One of the hottest battles over tiered networks is going on in Massachusetts. It involves the tiered network system mandated by the Massachusetts state employees health insurance program, the Group Insurance Commission. In November, the GIC started accepting proposals from health plans that would set up networks covering not only 250,000 state employees, but also potentially another 330,000 municipal employees as the program expands to cover any state and local public employee.

The commission and its insurers actually released their first networks based on quality ratings in April, but the expansion of its networks, and physicians' dislike of how ratings are established, has the Massachusetts Medical Society speaking out against the commission's tiered networks. In this fight, allies include legislators pushing House and Senate bills governing standards for tiered networks, and, in a case of strange bedfellows, BlueCross BlueShield of Massachusetts, which said it would refuse to submit a proposal.

Katherine Atkinson, MD, a family physician in Amherst, Mass., said GIC health plans have sent notices to physicians informing them that they are in low tiers without offering an explanation, and without any chance to appeal their ranking.

Worse, she said, the rankings are based largely on cost, but patients don't know that -- they assume the doctor must be incompetent or have committed malpractice.

"I have a colleague who was ranked on the lowest level because of cost," Dr. Atkinson said. "A patient walked in and said, 'Who did you kill?' "

Fighting over standards

New York's fight over tiered networks led the state's major health plans to sign deals with Attorney General Andrew Cuomo pledging that they would use independently derived quality measures to establish tiered networks, which allow health plan members to pay a lower premium or co-pay if they use only highly rated doctors or groups. The New York deal also gave physicians the right to see how their rating was derived, and to appeal it.

The deal fit in with policies of the American Medical Association, which was involved in the New York talks, that tiered networks should be based on quality metrics, not cost, and make measures transparent.

Plans such as WellPoint, UnitedHealth Group, Aetna and Cigna have pledged that they would use this deal as a template for their tiered networks across the nation, though they said full implementation would take some time.

Tiered networks are nothing new to Bay State physicians. BlueCross BlueShield for years has rated groups for tiered networks, for example.
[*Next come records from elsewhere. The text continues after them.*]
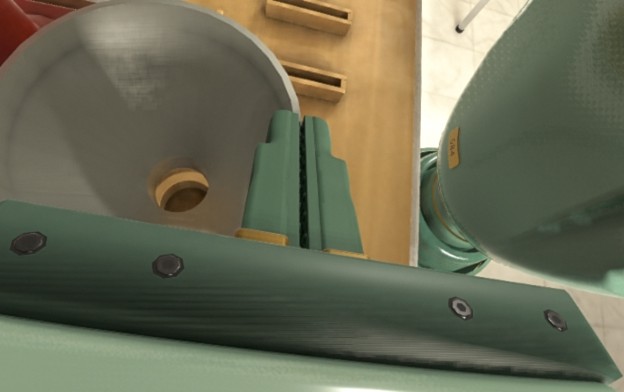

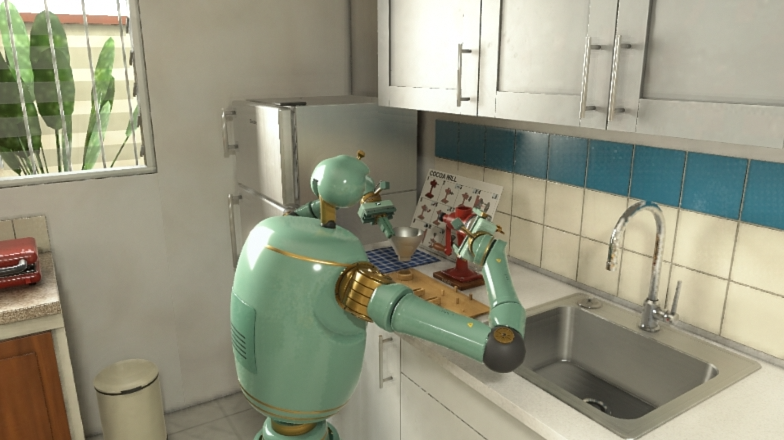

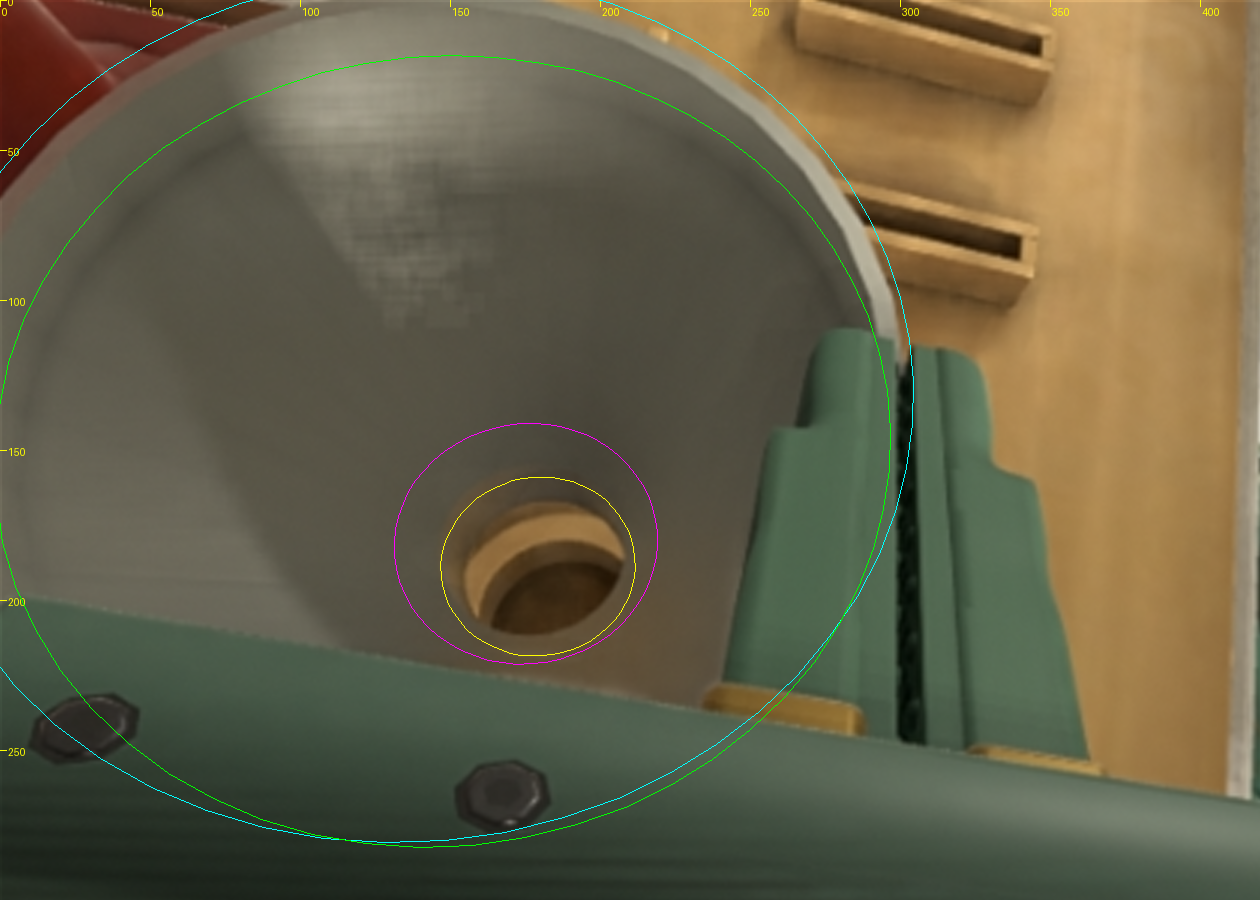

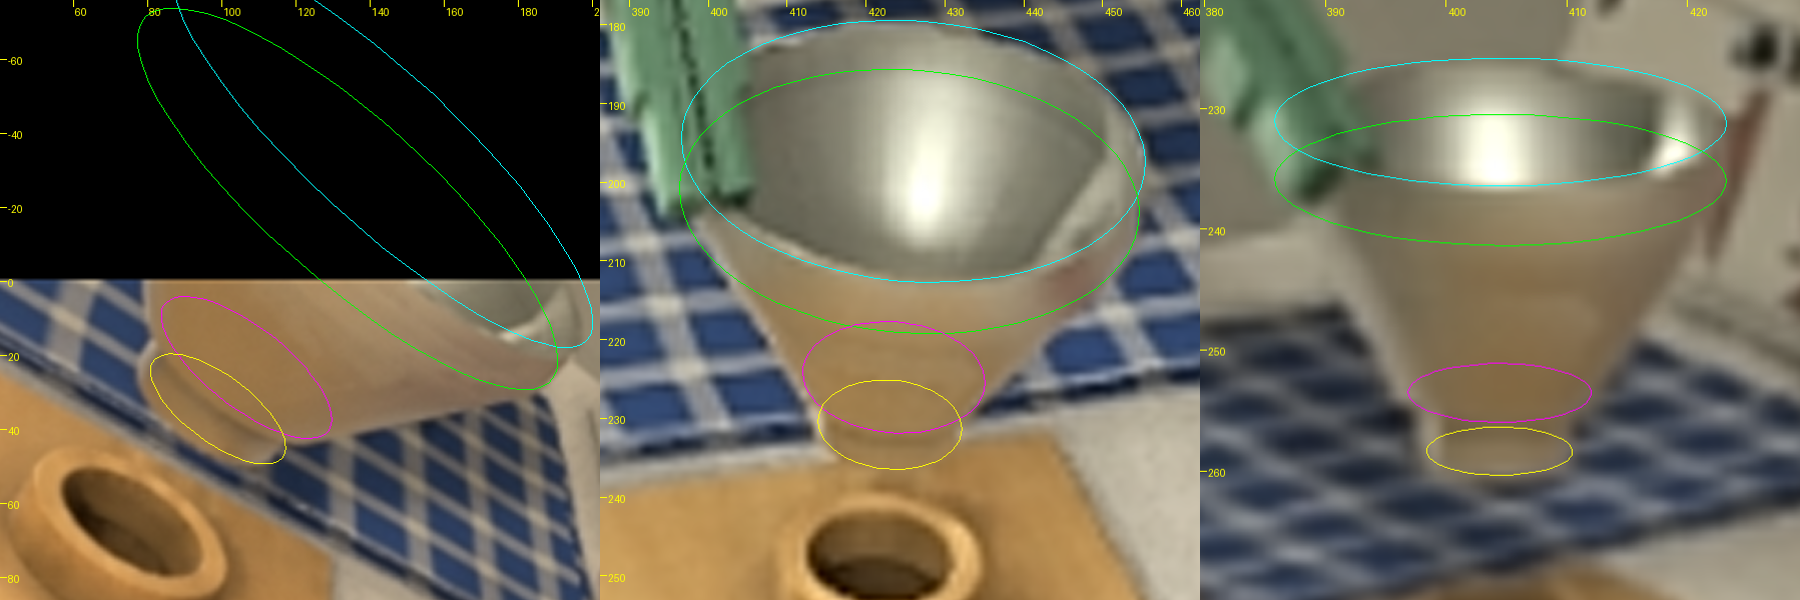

The Group Insurance Commission's networks are part of its Clinical Performance Improvement initiative, which began in July 2006 with a stated goal of holding down costs without sacrificing health quality.

The commission pools health plans' performance data to come up with its ranking system. Patients pay more to see a doctor in a lower tier, typically $25, compared with $15 for a high-tier doctor.

Massachusetts Medical Society President B. Dale Magee, MD, an ob-gyn from Shrewsbury, said the commission's ranking program provides no way for physicians to dispute their scores or understand why they are placed in a certain tier.

"As it is currently designed, there is not a mechanism in place for any of us to improve the way we practice based on this," he said. On Nov. 3, the society passed its own policy on tiered-network standards. The policy includes having physicians involved in developing quality measures, using "clinically important and sound performance measures," and ensuring transparency of all quality and cost-effectiveness measures.

The society also testified before state legislators in favor of House and Senate bills that would, among other things, improve the transparency of data used to create a tiered network. Those bills, however, have been stuck in committee since summer and are not yet scheduled for votes.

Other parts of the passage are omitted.